Produktiver Streit auf der einen und ein patriarchales, vielleicht gar diktatorisches Verhältnis auf der anderen Seite - zwei Pole, die nicht nur im Privaten, sondern auch global auf der politischen Bühne zur Wahl stehen. "Wir sehen eine Rollback-Bewegung", sagt Stephan Grünewald - die Sehnsucht nach starken Führern, die hart durchgreifen. Ein Bild, das noch immer mit dem Mann verbunden wird.

Eine der letzten Bastionen des männlichen Wirkungsbereichs ist der Arbeitsplatz. "In einer unserer Studien strotzten Männer in Gesprächen über ihre Arbeitswelt vor Funktionspotenz." Beim Themenwechsel hin zum Persönlichen sei dieser Elan in eine Art Privatinsolvenz gekippt. "Der Arbeitsplatz ist noch immer Zufluchtsort vieler Männer", sagt Stephan Grünewald. Was bleibt auch sonst, wenn der feierabendliche Zwischenstopp in der Eckkneipe von der Familie nicht gewünscht wird?

Männer achten heute viel mehr auf ihr Äußeres - und gelten dann als metrosexuellBild: Cavan Images/imago images

"Männer haben Muskeln, Männer sind furchtbar stark"

Auch das äußere Erscheinungsbild hat des Mannes hat sich verändert. Na ja, zumindest gibt es mehr Durchlässigkeit und Akzeptanz, wenn es darum geht, mal etwas am Typ zu verändern. Das muss nicht gleich in lackierten Fingernägeln oder dem Tragen von High Heels enden, das dem US-Amerikaner Mark Bryan bei Instagram mehr als 200.000 Follower beschert hat.

Die Popkultur hat "dem Mann" ermöglicht, optisch neue Wege zu beschreiten. Er darf nun Pink tragen und sogar wissen, dass die von ihm gewählte Farbnuance korrekt Mauve heißt. Allerdings darf er das nicht als heterosexueller Mann tun. Um ihn in seiner modischen Katharsis von Homosexuellen zu unterscheiden, fand vor ein paar Jahren ein neuer Begriff Einzug in den Sprachgebrauch: Modebewusste Männer waren plötzlich metrosexuell.

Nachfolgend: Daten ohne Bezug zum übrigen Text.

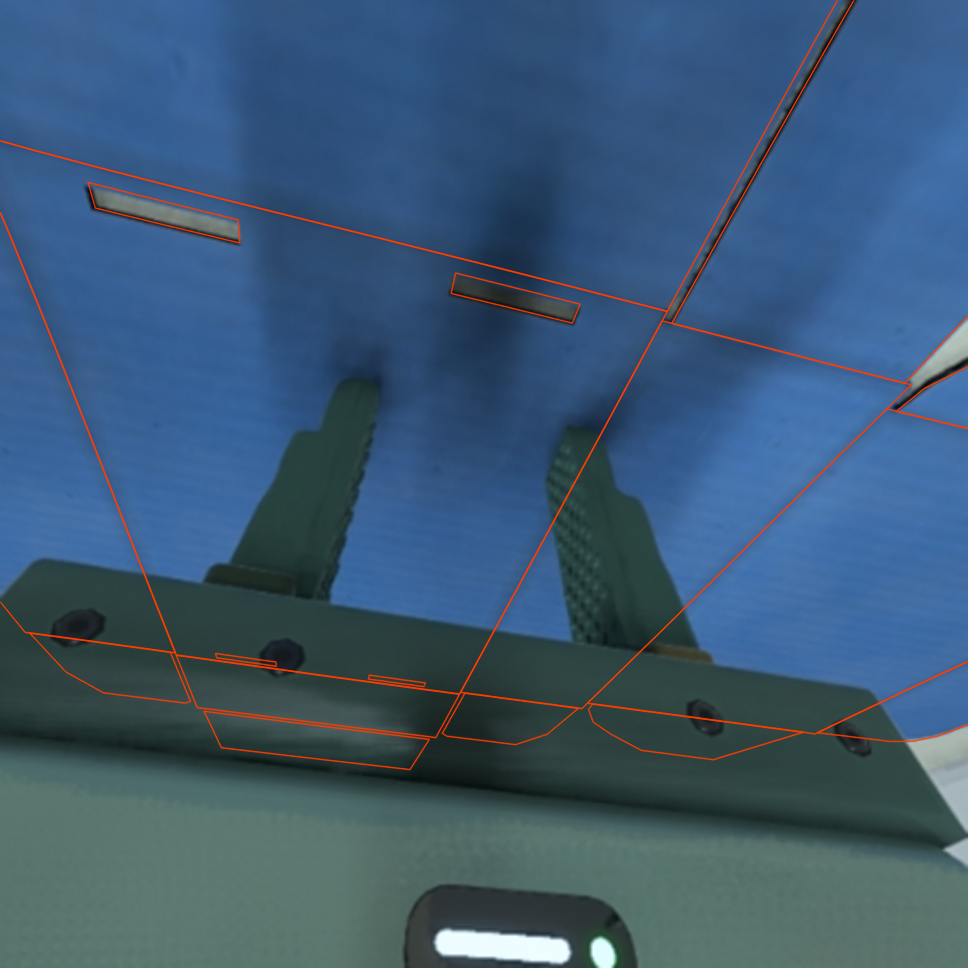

Männer rasieren sich heute am Körper, lassen dafür aber einen wuschigen Bart stehen, den sie mit allerlei Pflegeölen fluffig halten. Die Entdeckung und Pflege des eigenen Körpers ist allerdings nicht nur eine Frage der Eitelkeit. "Die Lederhaut ist ein faschistisches Ideal: zäh wie Leder", sagt Stephan Grünewald. "Haut steht für Durchlässigkeit und Empfindsamkeit. Wer pfleglicher mit sich umgeht, ist sich seiner bewusster und öffnet sich auch auf anderen Ebenen."